Abstract WP291: Stochastic Methods Can Resolve the Dilemma of Emergency Stroke Transport

Abstract

Introduction: Drip and Ship (DNS) and Mothership (MS) are well-known emergency transport strategies in acute stroke care, but the criteria for choosing between the two is widely debated. Existing models define time-dependent outcomes but cannot resolve this debate with statistical significance because the independent variables are deterministic. We propose a novel stochastic framework that quantifies statistical significance between DNS and MS in a network of primary and comprehensive stroke centers. Methods: We represented the physiology of ischemic core growth as a stochastic first-order differential equation, enabling infarct volume at time of reperfusion to be calculated and mapped to 90-day mRS. Using Texas as a case study, we configured the state’s stroke network within 15,811 geographic blocks as defined by census data. For each block, we ran Monte Carlo simulations to generate Beta distributions of large- and small-vessel infarct volumes, which were then translated into cumulative distribution functions of mRS. A two-sample Kolmogorov-Smirnov test for significance, and Cohen’s d effect size statistic for practical significance were computed between each DNS and MS pair.

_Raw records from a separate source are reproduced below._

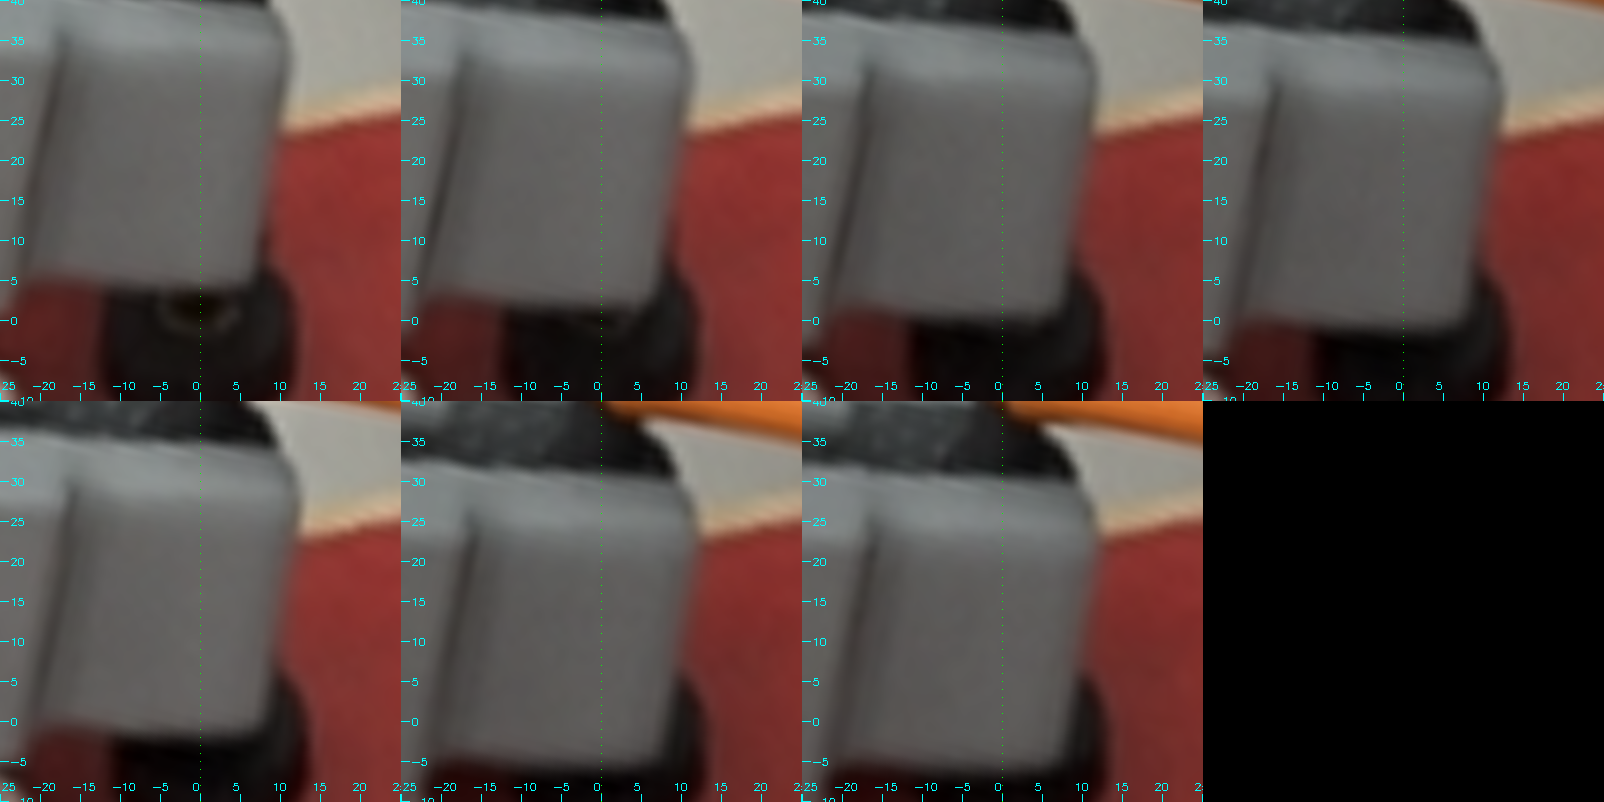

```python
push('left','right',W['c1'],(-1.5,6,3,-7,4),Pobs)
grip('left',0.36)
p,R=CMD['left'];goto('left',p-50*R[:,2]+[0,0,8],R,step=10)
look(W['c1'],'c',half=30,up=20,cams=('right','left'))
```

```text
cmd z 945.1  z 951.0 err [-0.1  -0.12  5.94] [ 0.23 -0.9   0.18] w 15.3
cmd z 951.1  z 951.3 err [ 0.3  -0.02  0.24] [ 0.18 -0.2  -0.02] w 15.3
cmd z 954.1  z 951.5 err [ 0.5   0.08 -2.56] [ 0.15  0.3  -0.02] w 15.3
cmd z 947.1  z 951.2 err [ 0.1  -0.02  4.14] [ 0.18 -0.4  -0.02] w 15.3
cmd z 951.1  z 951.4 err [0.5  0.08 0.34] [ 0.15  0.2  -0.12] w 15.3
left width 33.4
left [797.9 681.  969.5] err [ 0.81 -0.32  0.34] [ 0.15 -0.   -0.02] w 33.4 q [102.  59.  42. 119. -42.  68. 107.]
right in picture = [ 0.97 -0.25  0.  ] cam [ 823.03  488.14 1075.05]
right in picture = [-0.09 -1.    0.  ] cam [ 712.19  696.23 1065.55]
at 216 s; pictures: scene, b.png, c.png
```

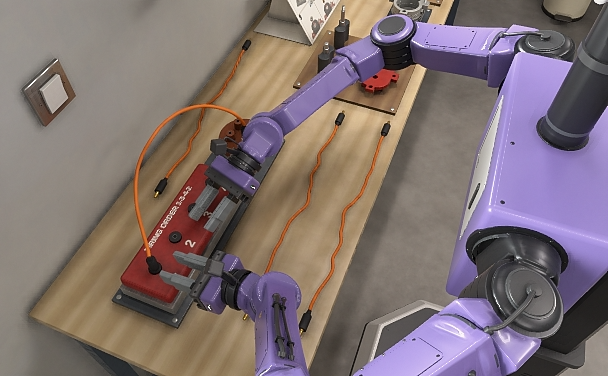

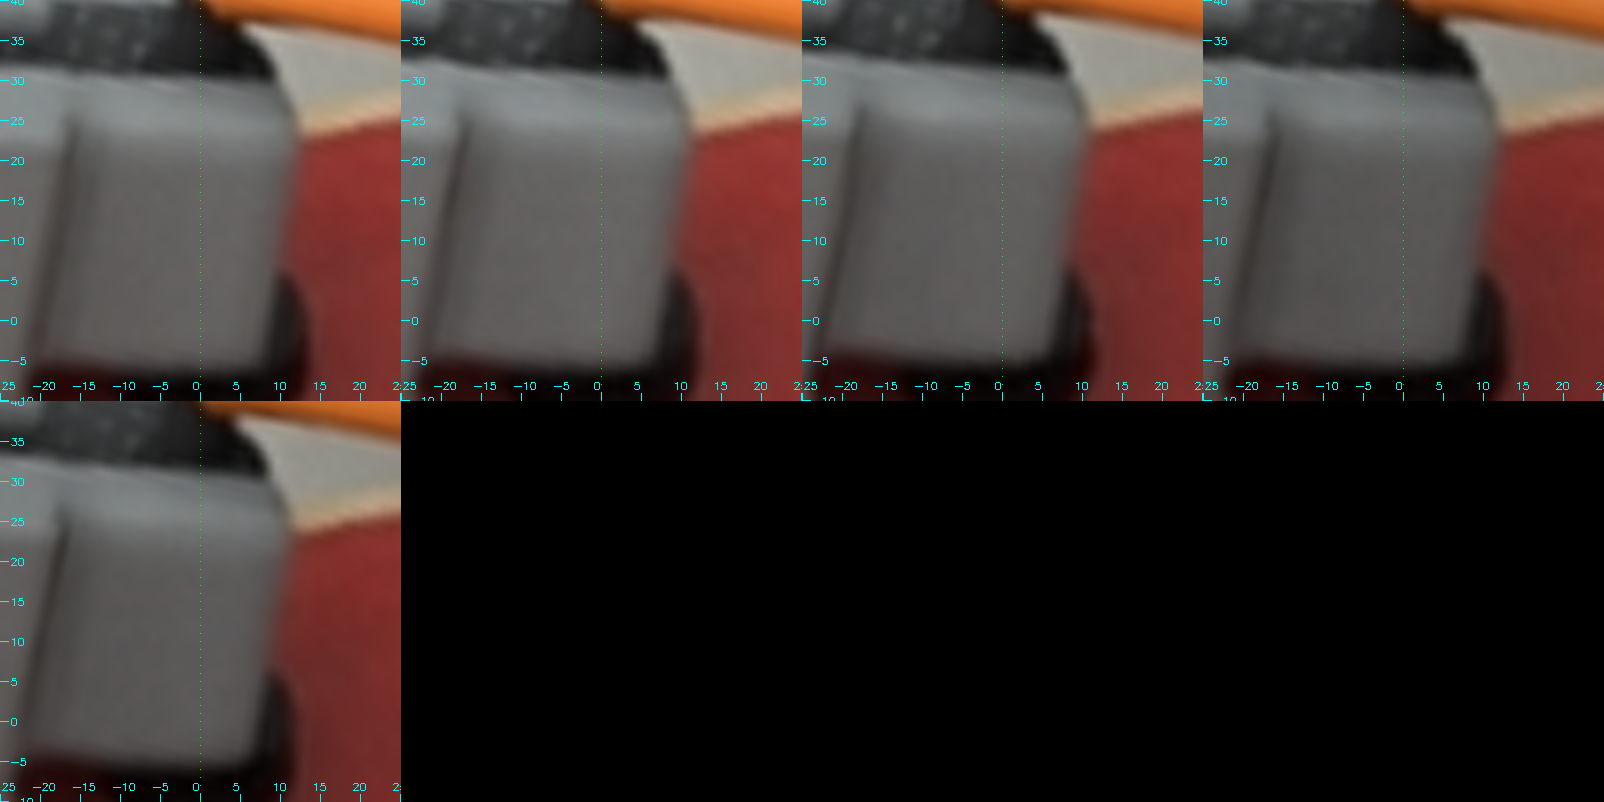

Stable effect sizes were assured by sampling > 5,000 total infarct volumes for each block. All model parameters were established from large cohort studies or trials. Results: Of the 13,113 blocks where the primary stroke center is the closest hospital from origin, DNS produces significantly better stroke outcomes than MS in 79.0% (0.3% SEM; P < 0.05; 0.2 < d < 0.5). For the subset of patients with large-vessel strokes, MS produces significantly better outcomes in 44.6% of blocks (1.3% SEM; P < 0.05; 0.4 < d < 0.85). Conclusion: Stochastic methods enable the use of clinically relevant metrics for comparative significance of DNS and MS in a geographic region. This formalism, which has not been incorporated in previous models, can be further generalized beyond stochastic infarct volumes if sufficiently large datasets become available. For example, the kinetic growth model can integrate the statistical distributions of times (pre-hospital and hospital) leading up to intervention, and patient attributes that affect outcomes, such as the degree of collateral flow and comorbidities.